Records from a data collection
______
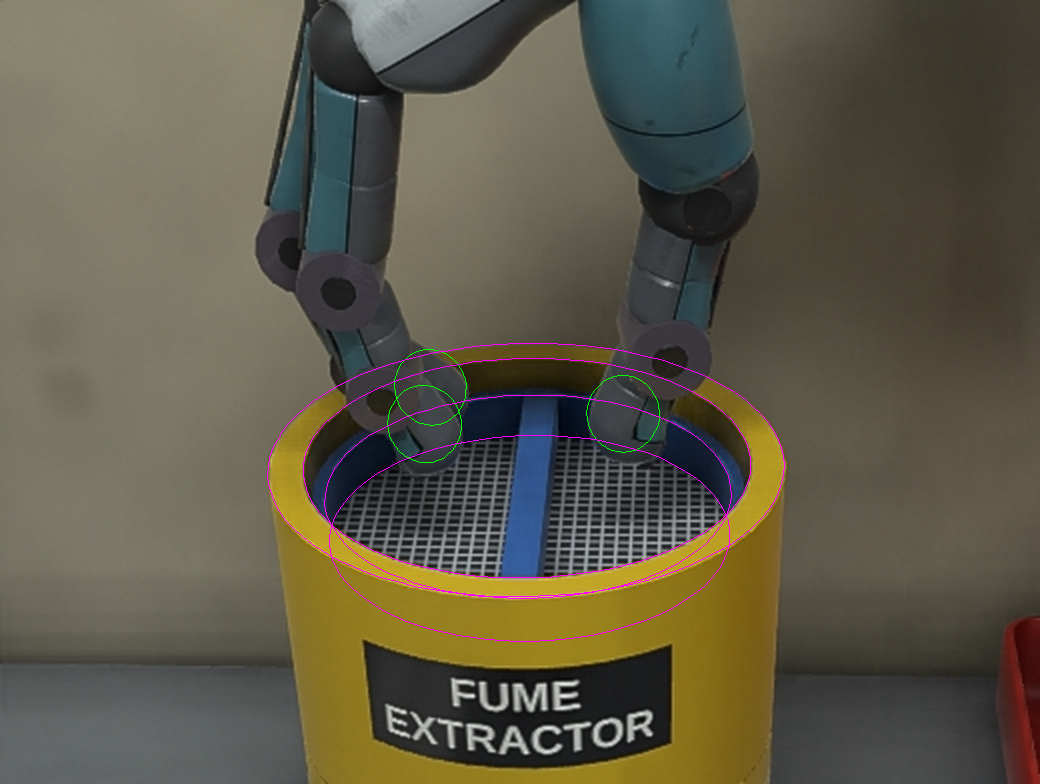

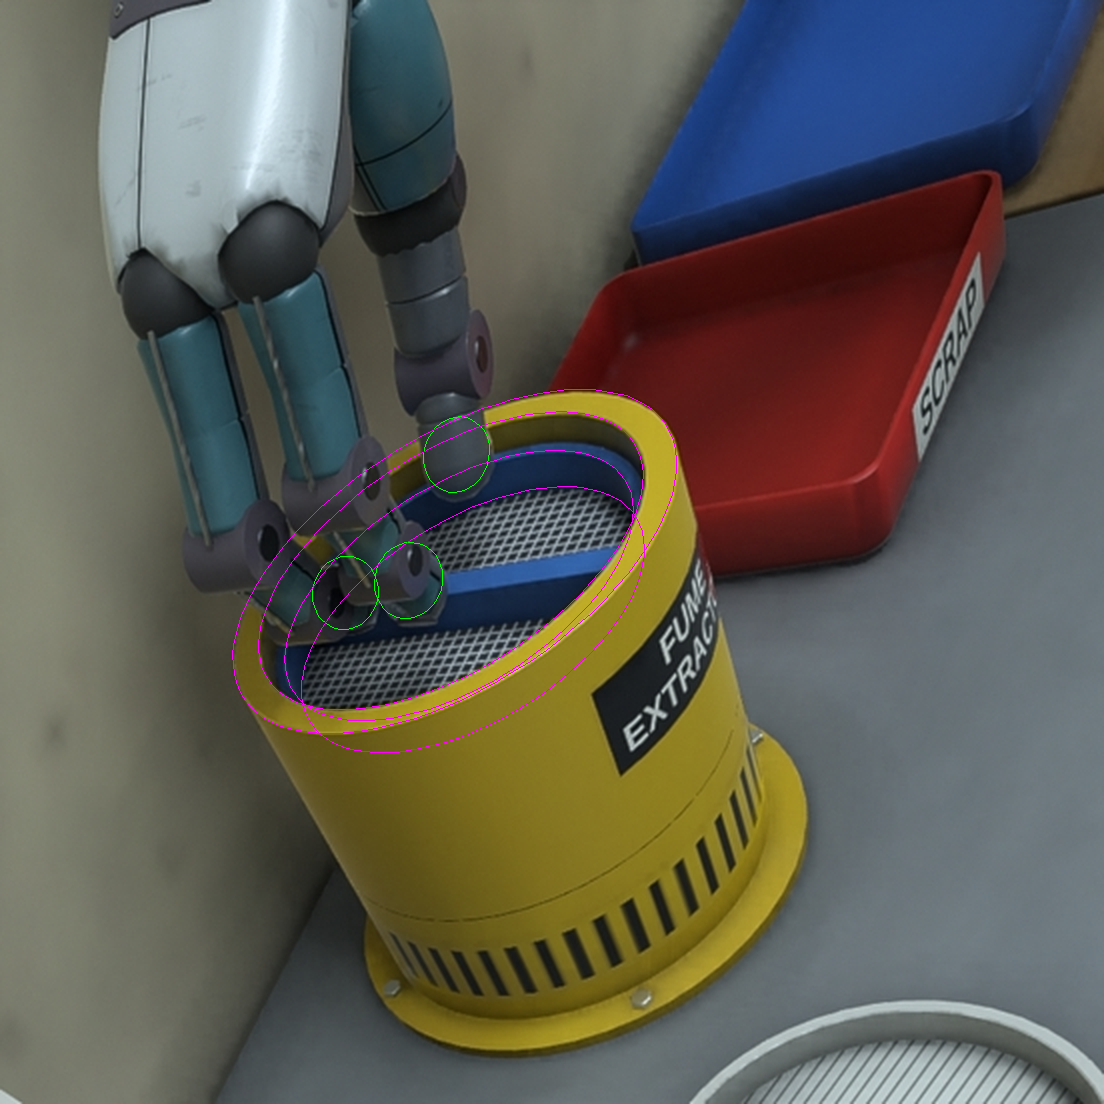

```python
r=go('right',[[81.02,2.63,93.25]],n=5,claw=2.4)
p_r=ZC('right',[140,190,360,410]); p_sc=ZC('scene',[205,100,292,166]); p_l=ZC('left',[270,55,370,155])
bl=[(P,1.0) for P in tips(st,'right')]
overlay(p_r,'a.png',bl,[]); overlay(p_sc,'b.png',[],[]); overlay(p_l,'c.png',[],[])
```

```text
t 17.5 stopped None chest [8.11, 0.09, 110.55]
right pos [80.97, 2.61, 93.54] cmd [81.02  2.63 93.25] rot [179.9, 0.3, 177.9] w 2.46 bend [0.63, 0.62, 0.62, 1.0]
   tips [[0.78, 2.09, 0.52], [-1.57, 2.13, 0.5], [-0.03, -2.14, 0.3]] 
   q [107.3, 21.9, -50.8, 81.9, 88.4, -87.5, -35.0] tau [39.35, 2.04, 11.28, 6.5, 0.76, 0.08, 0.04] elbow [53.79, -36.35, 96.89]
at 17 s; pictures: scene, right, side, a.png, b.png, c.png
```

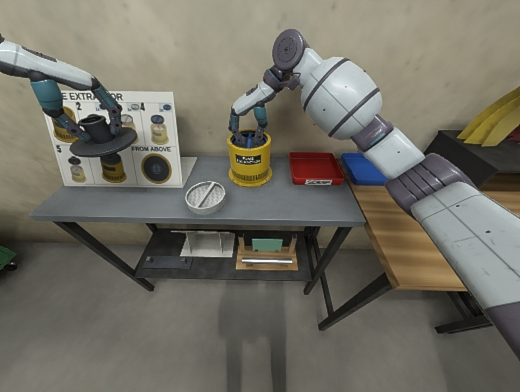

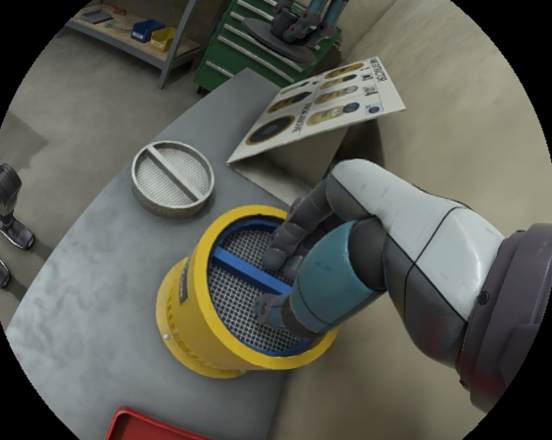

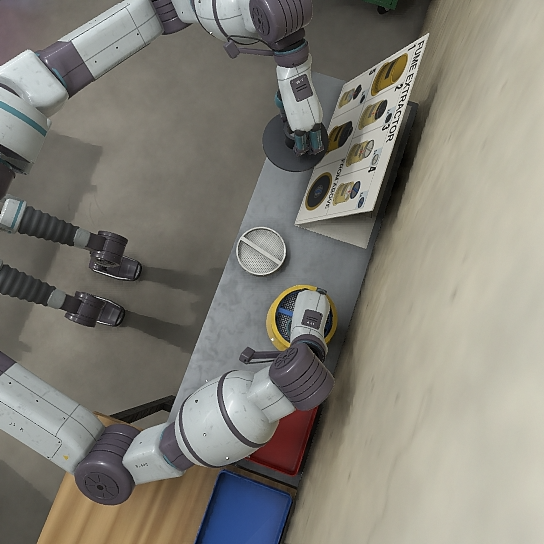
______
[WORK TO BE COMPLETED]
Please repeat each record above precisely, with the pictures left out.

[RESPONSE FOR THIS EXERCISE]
```python
r=go('right',[[81.02,2.63,93.25]],n=5,claw=2.4)
p_r=ZC('right',[140,190,360,410]); p_sc=ZC('scene',[205,100,292,166]); p_l=ZC('left',[270,55,370,155])
bl=[(P,1.0) for P in tips(st,'right')]
overlay(p_r,'a.png',bl,[]); overlay(p_sc,'b.png',[],[]); overlay(p_l,'c.png',[],[])
```

```text
t 17.5 stopped None chest [8.11, 0.09, 110.55]
right pos [80.97, 2.61, 93.54] cmd [81.02  2.63 93.25] rot [179.9, 0.3, 177.9] w 2.46 bend [0.63, 0.62, 0.62, 1.0]
   tips [[0.78, 2.09, 0.52], [-1.57, 2.13, 0.5], [-0.03, -2.14, 0.3]] 
   q [107.3, 21.9, -50.8, 81.9, 88.4, -87.5, -35.0] tau [39.35, 2.04, 11.28, 6.5, 0.76, 0.08, 0.04] elbow [53.79, -36.35, 96.89]
at 17 s; pictures: scene, right, side, a.png, b.png, c.png
```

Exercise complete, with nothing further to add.